Wednesday, November 24, 2021

#WingedWordsWindsday: 11/24/2021 -- Welcome to Orion, Warrior-Hero of the Night Sky!

 

WINGED WORDS WINDSDAY

Compiled by Rob Chappell (@RHCLambengolmo)

Vol. 1, No. 4: November 24, 2021

 

 

Welcome to Orion, the Warrior-Hero of the Night Sky!


Editor’s Note

                The constellation Orion the Hunter is rising in the East by midevening now – one of the most prominent figures portrayed on the sky’s dome by our distant ancestors. Probably modeled on Gilgamesh, the legendary King of Uruk in Mesopotamia (early 3rd millennium BCE), Orion is one of the most easily recognized constellations, appearing as a giant warrior-hero in the night sky. Here are three classic poems (followed by an article about Gilgamesh) to welcome Orion back into the evening sky.

 

“The Winter Scene: Part II” by Bliss Carman (1861-1929)

Out from the silent portal of the hours,

When frosts are come and all the hosts put on.

Their burnished gear to march across the night

And o'er a darkened Earth in splendor shine,

Slowly above the world Orion wheels

His glittering square, while on the shadowy hill

And throbbing like a sea-light through the dusk,

Great Sirius rises in his flashing blue.

Lord of the winter night, august and pure,

Returning year on year untouched by time,

To hearten faith with thine unfaltering fire,

There are no hurts that beauty cannot ease,

No ills that love cannot at last repair,

In the victorious progress of the soul.

 

“Stars” by Marjorie Lowry Christie Pickthall (1883-1922)

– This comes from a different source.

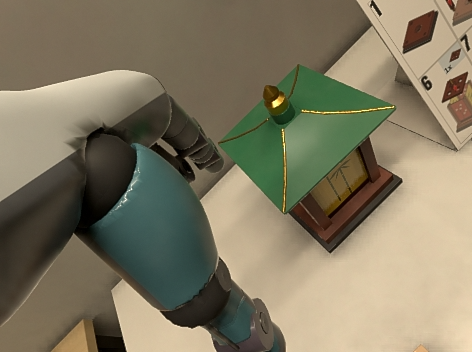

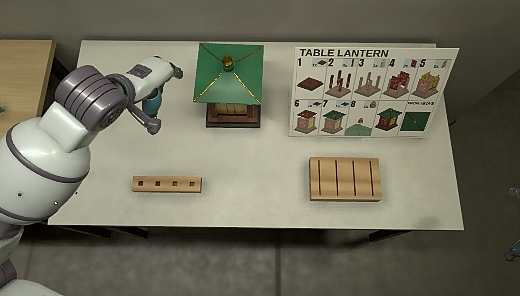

Now in the West the slender Moon lies low,

And now Orion glimmers through the trees,

Clearing the Earth with even pace and slow,

And now the stately-moving Pleiades,

In that soft infinite darkness overhead

Hang jewel-wise upon a silver thread.

And all the lonelier stars that have their place,

Calm lamps within the distant southern sky,

And planet-dust upon the edge of space,

Look down upon the fretful world, and I

Look up to outer vastness unafraid

And see the stars which sang when Earth was made.

 

“Winter Stars” (1920)

By Sara Teasdale (1884-1933)

I went out at night alone;

The young blood flowing beyond the sea

Seemed to have drenched my spirit’s wings —

I bore my sorrow heavily.

But when I lifted up my head

From shadows shaken on the snow,

I saw Orion in the east

Burn steadily as long ago.

From windows in my father’s house,

Dreaming my dreams on winter nights,

I watched Orion as a girl

Above another city’s lights.

Years go, dreams go, and youth goes too,

The world’s heart breaks beneath its wars,

All things are changed, save in the east

The faithful beauty of the stars.

 

“Leadership Lessons from Gilgamesh, the World’s First Superhero” by Rob Chappell, M.A.

Adapted & Expanded from Cursus Honorum VII: 4 (November 2006)

Read an English translation of the Gilgamesh Epic @ https://www.jasoncolavito.com/epic-of-gilgamesh.html and its epilogue at https://etcsl.orinst.ox.ac.uk/section1/tr1813.htm.

                The Gilgamesh Epic is the oldest extant epic poem in world literature. Based on a series of Sumerian heroic poems from the late third millennium BCE, the epic was compiled in Mesopotamia during the 18th century BCE in the Akkadian language. The plot of the epic revolves around the adventures of Gilgamesh, an early King of the city-state of Uruk (reigned ca. 27th century BCE). The compilers of the epic wove together a tapestry of heroic tales that had gathered around Gilgamesh into a single action-packed narrative.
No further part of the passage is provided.